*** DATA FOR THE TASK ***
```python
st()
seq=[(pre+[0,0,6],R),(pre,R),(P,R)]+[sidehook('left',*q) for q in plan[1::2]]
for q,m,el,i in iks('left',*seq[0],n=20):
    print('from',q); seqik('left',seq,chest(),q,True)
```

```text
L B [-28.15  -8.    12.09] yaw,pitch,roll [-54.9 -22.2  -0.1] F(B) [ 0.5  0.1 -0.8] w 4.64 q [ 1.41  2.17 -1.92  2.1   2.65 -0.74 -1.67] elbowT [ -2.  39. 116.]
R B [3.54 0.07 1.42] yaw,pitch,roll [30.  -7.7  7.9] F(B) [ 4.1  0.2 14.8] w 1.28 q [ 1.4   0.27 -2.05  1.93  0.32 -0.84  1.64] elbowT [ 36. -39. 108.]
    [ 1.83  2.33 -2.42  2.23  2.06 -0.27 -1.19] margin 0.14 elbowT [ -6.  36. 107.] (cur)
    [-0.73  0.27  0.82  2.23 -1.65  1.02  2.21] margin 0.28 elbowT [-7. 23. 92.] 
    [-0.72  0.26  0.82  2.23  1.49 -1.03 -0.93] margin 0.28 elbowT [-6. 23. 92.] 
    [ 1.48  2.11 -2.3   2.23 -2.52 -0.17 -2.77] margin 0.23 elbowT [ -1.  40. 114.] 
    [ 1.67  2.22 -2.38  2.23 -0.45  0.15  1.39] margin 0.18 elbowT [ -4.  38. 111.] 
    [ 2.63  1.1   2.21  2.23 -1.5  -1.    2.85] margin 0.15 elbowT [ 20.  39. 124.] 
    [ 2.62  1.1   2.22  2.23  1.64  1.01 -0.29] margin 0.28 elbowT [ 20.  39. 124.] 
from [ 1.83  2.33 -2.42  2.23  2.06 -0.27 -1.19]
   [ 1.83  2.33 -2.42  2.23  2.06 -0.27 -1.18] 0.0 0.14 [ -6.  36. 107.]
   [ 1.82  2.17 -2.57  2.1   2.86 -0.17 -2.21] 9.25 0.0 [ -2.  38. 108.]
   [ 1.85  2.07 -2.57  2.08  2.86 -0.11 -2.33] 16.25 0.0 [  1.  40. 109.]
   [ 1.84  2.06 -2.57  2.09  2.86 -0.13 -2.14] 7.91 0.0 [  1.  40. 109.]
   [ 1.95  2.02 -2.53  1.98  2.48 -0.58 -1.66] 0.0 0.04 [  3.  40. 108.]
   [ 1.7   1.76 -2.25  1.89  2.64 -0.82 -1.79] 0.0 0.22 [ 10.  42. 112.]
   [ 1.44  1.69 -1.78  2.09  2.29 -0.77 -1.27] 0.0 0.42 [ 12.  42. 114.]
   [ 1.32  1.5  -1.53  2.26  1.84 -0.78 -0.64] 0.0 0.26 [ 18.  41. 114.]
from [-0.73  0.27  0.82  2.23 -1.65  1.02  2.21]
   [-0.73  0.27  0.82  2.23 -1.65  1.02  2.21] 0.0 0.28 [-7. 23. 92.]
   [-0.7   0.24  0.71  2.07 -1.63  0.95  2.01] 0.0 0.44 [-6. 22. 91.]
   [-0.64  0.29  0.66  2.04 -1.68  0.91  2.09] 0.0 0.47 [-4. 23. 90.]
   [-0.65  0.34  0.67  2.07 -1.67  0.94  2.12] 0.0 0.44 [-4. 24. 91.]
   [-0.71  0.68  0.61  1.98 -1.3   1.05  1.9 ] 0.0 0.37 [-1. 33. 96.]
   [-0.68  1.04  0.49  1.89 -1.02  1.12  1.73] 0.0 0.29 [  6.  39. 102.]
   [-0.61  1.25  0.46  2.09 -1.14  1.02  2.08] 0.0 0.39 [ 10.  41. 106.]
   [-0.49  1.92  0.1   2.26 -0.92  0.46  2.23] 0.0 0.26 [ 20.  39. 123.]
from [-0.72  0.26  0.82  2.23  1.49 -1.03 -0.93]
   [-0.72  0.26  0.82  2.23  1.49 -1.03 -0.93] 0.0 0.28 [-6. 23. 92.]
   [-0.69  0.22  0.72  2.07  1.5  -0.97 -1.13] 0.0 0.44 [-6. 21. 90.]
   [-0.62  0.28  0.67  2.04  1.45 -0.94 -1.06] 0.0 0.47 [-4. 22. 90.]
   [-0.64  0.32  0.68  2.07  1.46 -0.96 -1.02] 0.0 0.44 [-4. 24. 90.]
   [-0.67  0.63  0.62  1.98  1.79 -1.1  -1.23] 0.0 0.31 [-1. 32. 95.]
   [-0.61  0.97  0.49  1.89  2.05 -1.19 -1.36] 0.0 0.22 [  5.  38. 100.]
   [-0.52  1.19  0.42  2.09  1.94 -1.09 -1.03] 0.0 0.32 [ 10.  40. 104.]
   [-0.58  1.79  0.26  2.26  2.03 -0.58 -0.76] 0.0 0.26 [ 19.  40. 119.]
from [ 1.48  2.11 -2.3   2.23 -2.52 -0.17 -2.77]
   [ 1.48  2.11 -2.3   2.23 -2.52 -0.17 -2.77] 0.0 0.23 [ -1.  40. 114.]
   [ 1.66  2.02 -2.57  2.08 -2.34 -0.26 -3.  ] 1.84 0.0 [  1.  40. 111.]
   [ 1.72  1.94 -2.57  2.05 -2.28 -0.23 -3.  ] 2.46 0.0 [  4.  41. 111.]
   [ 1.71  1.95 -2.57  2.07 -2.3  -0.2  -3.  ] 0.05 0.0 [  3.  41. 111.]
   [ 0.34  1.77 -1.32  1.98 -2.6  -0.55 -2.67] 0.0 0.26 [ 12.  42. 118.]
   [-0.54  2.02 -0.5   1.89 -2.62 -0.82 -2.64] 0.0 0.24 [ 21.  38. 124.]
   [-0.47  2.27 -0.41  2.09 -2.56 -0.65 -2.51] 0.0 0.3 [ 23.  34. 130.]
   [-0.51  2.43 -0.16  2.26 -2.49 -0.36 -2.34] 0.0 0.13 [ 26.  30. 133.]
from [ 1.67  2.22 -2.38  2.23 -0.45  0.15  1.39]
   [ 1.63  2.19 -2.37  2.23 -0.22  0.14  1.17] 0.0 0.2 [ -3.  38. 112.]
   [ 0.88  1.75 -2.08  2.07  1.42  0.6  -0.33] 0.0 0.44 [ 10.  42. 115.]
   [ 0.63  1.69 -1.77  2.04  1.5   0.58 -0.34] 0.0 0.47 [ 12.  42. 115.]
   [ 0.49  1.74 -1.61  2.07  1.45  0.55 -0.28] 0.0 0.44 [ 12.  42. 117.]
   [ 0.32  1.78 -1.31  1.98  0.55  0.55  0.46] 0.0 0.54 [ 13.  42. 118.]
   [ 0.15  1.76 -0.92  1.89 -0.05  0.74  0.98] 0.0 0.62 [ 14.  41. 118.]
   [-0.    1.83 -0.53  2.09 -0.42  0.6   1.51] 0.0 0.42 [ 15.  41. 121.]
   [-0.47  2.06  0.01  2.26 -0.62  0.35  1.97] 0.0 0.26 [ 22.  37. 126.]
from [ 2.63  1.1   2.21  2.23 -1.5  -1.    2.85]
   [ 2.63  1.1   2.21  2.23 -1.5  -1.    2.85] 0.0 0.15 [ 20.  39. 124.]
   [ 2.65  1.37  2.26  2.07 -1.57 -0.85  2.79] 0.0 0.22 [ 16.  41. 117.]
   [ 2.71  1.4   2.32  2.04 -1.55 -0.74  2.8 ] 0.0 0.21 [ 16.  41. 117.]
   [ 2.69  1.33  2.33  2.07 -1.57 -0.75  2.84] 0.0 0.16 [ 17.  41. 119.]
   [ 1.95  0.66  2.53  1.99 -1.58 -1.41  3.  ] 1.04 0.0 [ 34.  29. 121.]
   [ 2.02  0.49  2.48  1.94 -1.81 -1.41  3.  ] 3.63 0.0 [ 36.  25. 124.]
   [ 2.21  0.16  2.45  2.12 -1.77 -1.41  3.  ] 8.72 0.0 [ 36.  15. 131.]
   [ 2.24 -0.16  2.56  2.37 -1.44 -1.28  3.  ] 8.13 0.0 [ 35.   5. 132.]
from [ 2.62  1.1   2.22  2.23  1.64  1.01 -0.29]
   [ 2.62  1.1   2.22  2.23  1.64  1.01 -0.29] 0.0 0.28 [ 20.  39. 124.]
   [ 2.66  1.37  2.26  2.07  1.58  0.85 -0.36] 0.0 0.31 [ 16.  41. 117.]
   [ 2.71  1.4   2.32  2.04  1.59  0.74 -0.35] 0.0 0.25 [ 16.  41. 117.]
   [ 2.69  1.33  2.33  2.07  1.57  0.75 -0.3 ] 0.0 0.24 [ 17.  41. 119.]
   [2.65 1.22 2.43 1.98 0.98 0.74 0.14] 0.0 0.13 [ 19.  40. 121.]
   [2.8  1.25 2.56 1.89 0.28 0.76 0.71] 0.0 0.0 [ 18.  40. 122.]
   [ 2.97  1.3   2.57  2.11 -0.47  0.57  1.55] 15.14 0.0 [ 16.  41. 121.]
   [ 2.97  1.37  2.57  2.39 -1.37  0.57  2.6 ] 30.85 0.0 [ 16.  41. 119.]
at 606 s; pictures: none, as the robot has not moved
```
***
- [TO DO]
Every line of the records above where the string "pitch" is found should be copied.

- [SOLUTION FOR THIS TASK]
L B [-28.15  -8.    12.09] yaw,pitch,roll [-54.9 -22.2  -0.1] F(B) [ 0.5  0.1 -0.8] w 4.64 q [ 1.41  2.17 -1.92  2.1   2.65 -0.74 -1.67] elbowT [ -2.  39. 116.]
R B [3.54 0.07 1.42] yaw,pitch,roll [30.  -7.7  7.9] F(B) [ 4.1  0.2 14.8] w 1.28 q [ 1.4   0.27 -2.05  1.93  0.32 -0.84  1.64] elbowT [ 36. -39. 108.]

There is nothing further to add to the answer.